After leaving homebase in Roanoke, Va., Monday morning, the locomotive tied down for the night in the division point of Shenandoah, Va., Monday night after an attempt to reach Enola Yard, just outside Harrisburg, Pa., on its way to the Strasburg Rail Road. A long freight train, 16T, with troublesome distributed power units and a broken coupler knuckle ahead of No. 611’s train changed that plan. The expectation today is that No. 611, running in tow behind a diesel due to the lack of positive train control and cab signals, will reach Enola, tie up, and complete its trip to America’s oldest short line on Wednesday.
No. 611 is arriving at Strasburg early for its annual inspection and to prepare for public events in late September and October. It will return to its home at the Virginia Museum of Transportation in Roanoke in November.
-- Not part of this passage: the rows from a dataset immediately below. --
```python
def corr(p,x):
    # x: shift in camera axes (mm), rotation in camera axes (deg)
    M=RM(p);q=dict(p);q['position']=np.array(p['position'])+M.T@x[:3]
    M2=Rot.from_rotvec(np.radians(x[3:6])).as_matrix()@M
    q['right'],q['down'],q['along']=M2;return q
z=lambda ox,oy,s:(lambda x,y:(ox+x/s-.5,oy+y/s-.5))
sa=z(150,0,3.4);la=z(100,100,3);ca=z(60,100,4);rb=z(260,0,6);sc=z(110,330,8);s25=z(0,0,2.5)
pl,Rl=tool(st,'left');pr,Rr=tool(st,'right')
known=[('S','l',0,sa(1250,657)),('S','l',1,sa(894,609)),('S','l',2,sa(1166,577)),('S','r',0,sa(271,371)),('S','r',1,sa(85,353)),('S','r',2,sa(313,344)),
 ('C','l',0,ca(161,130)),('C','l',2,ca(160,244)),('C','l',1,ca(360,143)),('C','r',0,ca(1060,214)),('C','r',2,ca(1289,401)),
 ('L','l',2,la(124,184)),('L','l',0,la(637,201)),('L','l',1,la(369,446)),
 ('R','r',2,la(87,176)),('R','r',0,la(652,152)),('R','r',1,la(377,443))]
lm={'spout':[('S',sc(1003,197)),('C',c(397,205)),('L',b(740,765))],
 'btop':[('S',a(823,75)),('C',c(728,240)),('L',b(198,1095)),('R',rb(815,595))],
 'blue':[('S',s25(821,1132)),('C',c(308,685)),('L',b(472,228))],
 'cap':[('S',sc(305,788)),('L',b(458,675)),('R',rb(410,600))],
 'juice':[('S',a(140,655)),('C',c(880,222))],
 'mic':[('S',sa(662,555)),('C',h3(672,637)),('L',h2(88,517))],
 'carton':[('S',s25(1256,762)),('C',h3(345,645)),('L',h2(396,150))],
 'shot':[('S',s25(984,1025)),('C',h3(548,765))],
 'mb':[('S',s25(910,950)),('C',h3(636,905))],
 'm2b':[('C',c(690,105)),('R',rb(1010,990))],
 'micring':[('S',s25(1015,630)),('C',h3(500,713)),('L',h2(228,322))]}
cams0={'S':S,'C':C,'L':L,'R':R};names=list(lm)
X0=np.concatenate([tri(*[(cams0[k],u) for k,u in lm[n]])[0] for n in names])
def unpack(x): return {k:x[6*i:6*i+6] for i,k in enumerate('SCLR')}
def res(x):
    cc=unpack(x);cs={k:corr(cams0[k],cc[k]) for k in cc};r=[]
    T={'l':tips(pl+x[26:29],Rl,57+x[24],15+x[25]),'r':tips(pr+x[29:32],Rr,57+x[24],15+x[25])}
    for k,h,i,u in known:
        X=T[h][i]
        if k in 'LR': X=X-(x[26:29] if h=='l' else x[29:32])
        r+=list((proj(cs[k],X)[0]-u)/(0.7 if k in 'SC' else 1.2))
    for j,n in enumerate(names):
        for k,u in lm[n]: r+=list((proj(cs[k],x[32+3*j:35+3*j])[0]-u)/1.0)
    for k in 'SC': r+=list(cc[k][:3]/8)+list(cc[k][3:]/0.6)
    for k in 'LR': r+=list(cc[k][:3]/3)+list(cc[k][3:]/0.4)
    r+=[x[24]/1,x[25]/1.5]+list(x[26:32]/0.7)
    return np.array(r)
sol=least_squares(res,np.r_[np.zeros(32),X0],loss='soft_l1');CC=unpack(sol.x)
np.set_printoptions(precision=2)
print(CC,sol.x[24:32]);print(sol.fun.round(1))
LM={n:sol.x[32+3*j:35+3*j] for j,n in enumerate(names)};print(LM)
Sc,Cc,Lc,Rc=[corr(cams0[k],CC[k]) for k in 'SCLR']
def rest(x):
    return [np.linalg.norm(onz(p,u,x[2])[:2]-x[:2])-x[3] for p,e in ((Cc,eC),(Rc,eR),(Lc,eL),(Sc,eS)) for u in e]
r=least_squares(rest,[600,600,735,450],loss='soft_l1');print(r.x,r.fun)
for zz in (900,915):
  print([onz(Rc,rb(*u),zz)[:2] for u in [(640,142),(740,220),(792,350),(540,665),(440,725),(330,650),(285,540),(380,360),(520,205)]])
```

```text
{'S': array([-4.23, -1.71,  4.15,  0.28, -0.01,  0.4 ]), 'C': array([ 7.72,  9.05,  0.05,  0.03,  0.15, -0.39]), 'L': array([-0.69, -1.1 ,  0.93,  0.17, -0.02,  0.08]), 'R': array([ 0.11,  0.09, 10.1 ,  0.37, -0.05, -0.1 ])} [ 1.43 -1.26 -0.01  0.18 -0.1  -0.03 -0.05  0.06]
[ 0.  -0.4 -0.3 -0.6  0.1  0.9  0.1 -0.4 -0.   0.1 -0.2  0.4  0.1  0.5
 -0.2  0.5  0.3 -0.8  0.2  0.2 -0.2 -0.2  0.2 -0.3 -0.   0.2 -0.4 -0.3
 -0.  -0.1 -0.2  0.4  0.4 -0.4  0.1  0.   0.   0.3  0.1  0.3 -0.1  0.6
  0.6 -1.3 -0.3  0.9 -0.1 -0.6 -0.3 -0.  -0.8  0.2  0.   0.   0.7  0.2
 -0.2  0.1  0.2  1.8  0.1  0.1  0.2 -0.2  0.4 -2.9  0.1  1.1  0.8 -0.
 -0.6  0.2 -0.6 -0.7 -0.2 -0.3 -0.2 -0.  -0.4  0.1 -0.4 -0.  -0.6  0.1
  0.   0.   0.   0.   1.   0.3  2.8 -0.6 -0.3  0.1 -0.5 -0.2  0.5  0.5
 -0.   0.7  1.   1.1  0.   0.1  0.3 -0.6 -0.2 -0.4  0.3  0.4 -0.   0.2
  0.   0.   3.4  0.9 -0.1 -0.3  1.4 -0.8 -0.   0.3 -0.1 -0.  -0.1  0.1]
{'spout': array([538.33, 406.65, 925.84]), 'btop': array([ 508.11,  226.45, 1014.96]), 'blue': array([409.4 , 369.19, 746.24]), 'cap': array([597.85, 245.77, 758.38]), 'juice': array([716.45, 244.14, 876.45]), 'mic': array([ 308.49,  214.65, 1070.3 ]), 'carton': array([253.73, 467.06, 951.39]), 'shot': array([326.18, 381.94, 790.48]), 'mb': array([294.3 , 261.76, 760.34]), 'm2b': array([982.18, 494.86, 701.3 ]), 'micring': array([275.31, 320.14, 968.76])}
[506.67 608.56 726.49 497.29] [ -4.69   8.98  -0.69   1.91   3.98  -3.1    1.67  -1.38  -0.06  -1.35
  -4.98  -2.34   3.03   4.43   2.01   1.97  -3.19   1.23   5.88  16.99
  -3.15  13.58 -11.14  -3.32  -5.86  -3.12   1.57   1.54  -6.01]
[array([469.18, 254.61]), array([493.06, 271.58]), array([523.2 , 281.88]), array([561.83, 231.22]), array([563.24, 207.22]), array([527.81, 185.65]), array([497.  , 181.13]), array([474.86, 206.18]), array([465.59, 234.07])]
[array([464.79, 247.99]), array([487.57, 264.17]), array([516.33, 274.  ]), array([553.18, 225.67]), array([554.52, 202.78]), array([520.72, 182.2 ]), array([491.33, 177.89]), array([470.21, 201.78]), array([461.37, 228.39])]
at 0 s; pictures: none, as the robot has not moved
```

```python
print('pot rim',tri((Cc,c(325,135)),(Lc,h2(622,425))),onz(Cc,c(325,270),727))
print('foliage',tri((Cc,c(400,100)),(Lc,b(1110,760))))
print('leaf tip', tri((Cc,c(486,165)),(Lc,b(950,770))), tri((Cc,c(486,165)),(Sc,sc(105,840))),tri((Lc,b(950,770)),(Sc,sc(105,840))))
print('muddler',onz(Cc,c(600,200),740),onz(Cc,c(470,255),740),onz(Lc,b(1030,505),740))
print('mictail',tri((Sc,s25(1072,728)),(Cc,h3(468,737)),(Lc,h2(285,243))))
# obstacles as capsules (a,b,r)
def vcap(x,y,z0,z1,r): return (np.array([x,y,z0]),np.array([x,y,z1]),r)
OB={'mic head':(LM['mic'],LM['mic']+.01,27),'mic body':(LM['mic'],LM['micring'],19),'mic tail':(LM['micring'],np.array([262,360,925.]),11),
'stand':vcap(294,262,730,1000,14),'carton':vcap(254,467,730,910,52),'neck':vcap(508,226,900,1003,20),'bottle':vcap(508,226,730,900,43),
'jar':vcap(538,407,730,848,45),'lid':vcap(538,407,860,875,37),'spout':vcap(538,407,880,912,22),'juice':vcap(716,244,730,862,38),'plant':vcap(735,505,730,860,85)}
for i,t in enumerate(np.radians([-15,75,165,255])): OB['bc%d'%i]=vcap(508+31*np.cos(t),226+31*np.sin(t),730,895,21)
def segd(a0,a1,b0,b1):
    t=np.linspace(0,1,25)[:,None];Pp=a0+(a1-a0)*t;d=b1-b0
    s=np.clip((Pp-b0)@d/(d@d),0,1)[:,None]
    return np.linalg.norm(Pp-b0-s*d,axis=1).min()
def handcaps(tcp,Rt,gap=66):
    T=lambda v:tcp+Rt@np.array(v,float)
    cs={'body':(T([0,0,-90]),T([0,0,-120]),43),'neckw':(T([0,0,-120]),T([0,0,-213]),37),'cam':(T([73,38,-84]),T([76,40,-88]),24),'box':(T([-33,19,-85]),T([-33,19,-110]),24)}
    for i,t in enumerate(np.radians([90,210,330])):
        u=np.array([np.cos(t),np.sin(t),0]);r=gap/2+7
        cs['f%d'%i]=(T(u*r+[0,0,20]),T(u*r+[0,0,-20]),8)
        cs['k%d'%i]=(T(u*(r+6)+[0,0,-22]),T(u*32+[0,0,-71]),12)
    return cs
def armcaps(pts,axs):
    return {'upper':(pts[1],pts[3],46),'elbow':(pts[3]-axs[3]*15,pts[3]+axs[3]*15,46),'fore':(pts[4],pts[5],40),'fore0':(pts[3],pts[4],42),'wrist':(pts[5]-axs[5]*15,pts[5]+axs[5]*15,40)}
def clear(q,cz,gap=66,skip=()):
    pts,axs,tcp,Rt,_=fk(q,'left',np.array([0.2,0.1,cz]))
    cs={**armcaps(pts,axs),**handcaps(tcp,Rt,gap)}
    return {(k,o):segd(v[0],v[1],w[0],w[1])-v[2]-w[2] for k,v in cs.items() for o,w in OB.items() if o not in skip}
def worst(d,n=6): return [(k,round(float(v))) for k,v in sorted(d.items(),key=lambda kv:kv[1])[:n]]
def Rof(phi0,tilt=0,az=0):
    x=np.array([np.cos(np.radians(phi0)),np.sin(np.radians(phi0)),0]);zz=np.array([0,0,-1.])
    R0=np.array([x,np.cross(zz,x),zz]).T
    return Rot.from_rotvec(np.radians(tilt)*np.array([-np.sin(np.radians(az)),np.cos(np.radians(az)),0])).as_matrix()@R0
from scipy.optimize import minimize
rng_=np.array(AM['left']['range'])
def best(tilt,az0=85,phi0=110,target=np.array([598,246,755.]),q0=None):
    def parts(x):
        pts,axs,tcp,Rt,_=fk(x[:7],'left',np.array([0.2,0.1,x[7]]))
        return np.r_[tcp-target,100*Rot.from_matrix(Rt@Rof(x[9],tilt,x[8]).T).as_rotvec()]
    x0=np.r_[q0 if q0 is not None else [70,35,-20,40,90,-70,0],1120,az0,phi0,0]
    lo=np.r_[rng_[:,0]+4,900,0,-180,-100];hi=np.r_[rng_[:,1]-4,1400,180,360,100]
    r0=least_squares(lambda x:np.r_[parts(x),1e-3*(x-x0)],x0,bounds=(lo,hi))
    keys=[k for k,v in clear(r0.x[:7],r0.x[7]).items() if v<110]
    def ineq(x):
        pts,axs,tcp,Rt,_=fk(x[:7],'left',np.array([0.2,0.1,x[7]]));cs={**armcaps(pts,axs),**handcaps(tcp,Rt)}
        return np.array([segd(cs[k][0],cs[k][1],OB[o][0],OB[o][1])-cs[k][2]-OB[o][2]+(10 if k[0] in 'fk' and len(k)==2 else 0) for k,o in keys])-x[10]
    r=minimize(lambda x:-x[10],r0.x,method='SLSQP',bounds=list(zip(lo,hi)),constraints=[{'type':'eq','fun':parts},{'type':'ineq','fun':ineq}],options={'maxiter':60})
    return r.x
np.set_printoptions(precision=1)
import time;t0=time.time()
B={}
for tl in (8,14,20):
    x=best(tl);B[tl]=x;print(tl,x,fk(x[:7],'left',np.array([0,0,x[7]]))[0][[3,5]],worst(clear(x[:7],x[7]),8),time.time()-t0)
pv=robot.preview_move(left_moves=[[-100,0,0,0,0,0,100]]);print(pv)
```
Gerald – PTC unit has to have air brakes cut in as leader in order to get a penalty brake application, I believe. So, not quite so simple and a really bad idea.
She was in Harrisburg this morning.
So a train with DPU still got a knuckle?
It departed Shenandoah about 10AM.
In theory the diesel could be behind 611 just for the PTC requirement and just be in idle…that’s in theory how the systems work, but we all know the railroads don’t want to admit that because then the FRA could grant permanent waivers to any mainline steam engine.